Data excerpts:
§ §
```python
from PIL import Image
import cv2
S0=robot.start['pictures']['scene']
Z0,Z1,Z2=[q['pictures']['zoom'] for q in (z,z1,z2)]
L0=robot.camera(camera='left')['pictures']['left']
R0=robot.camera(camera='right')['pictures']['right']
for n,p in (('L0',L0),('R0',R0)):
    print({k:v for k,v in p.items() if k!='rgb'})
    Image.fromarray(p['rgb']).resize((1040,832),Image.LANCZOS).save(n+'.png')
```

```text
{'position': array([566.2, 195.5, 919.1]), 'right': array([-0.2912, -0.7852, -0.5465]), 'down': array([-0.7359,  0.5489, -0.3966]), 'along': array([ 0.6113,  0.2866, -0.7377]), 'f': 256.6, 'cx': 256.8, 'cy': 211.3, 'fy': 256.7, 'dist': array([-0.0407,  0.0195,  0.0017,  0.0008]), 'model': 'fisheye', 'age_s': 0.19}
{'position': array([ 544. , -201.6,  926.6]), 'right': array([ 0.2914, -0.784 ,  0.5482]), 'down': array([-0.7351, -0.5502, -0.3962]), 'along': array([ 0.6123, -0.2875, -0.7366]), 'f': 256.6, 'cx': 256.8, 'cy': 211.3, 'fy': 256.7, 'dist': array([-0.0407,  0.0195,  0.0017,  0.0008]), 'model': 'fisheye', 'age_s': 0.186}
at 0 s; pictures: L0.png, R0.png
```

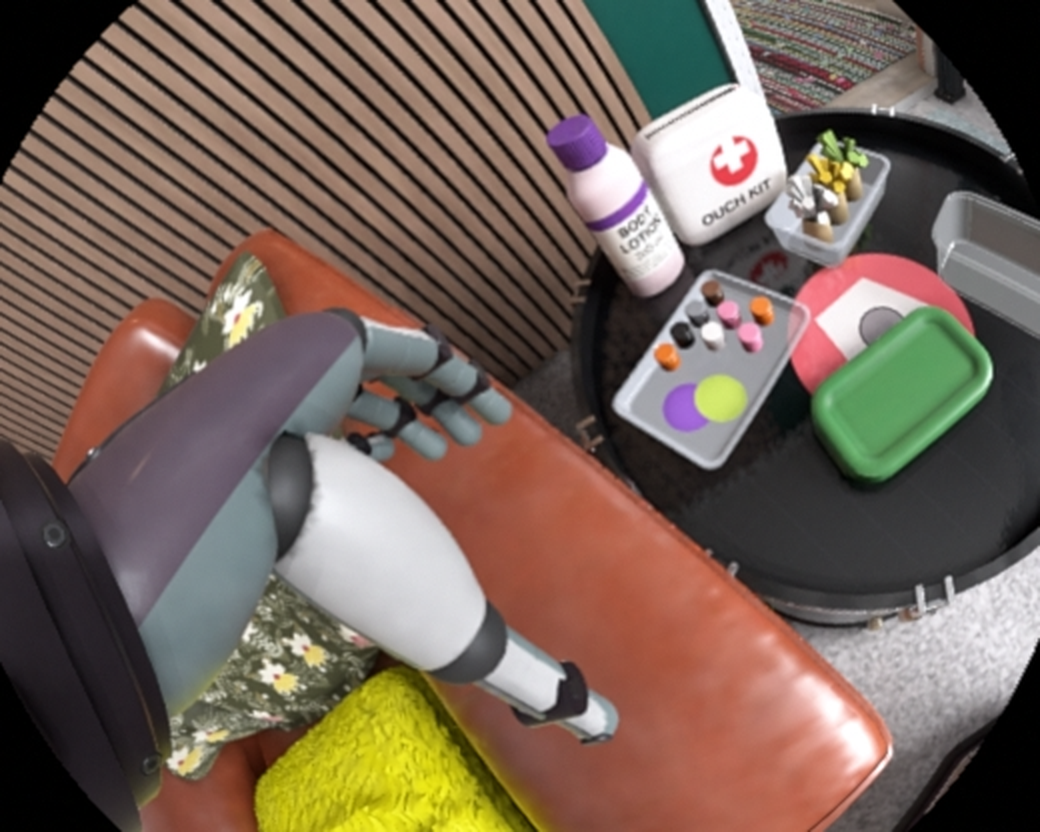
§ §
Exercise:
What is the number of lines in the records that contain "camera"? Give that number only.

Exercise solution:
2